34-letnia nysanka, mama dwójki dzieci, walczy o życie i zdrowie. Od blisko trzech lat zmaga się ze złośliwym nowotworem.
Link do zbiórki – Ania walczy o życie – Anna Mikołajczyk | Pomagam.pl
Ania walczy o życie
Cześć. Mam na imię Ania, mam 34 lata i jestem matką dwójki wspaniałych dzieci – sześcioletniej Oliwii i dziesięcioletniego Maćka. O chorobie dowiedziałam się w lutym 2021 i od tego momentu moje życie nagle stało się walką z okrutnym wrogiem.
Zgłosiłam się do szpitala z ostrym bólem brzucha a zdiagnozowano bardzo złośliwy nowotwór szyjki macicy.
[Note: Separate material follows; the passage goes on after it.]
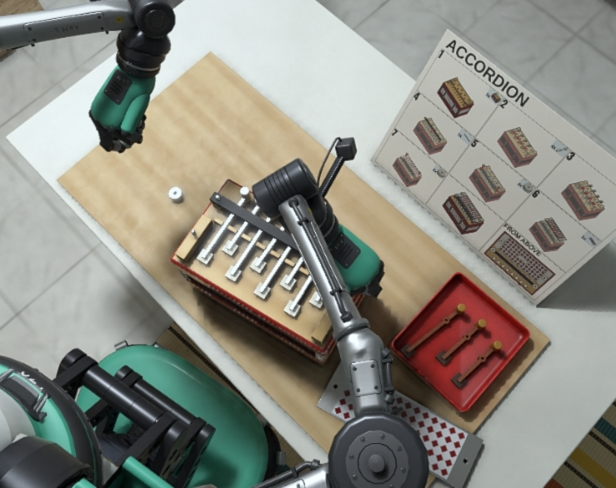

Po kilku konsultacjach doradzono mi operację wycięcia guza. W Rudzie Śląskiej przeszłam radykalny zabieg wycięcia macicy z przydatkami. Każda kobieta wie co to oznacza. Po operacji rozpoczęłam leczenie systemowe w oparciu o Taxol z Cisplatyną. Rokowania były bardzo niekorzystne, pomimo tego pierwszy cykl chemii zniosłam bardzo dobrze, a w dalszej kolejności czekała mnie radioterapia. Początek leczenia okazał się obiecujący, wyniki poprawiły się, a ja odzyskałam radość i chęć do życia. Mogłam znów podjąć pracę i wszystko zaczęło się pomyślnie układać.
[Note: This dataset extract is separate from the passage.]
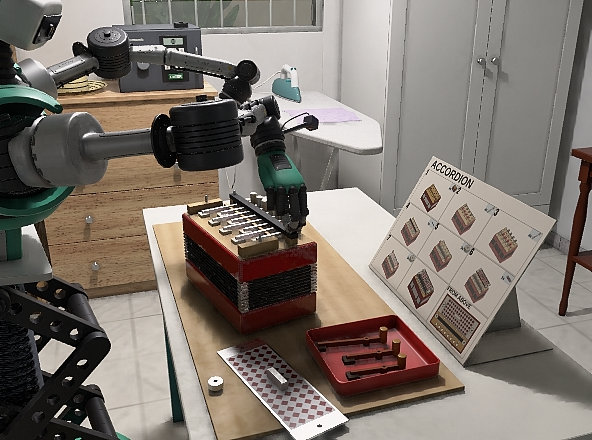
Po zakończenia radioterapii uzupełniającej, przed samymi Świętami Bożego Narodzenia wykryto masywną neuro i angioinwazję. Zaczęły się nudności, wymioty, bóle pleców i brzucha. Nowotwór rozprzestrzenił się na płuca i węzły chłonne. Pojawiły się nacieki na pęcherzu, jelitach, tkance tłuszczowej i mięśniach brzucha. Czułam się strasznie zarówno psychicznie jak i fizycznie, przeszłam załamanie nerwowe i dopadła mnie depresja. Pomimo tego kolejny raz nie poddałam się, bo przecież mam dla kogo żyć.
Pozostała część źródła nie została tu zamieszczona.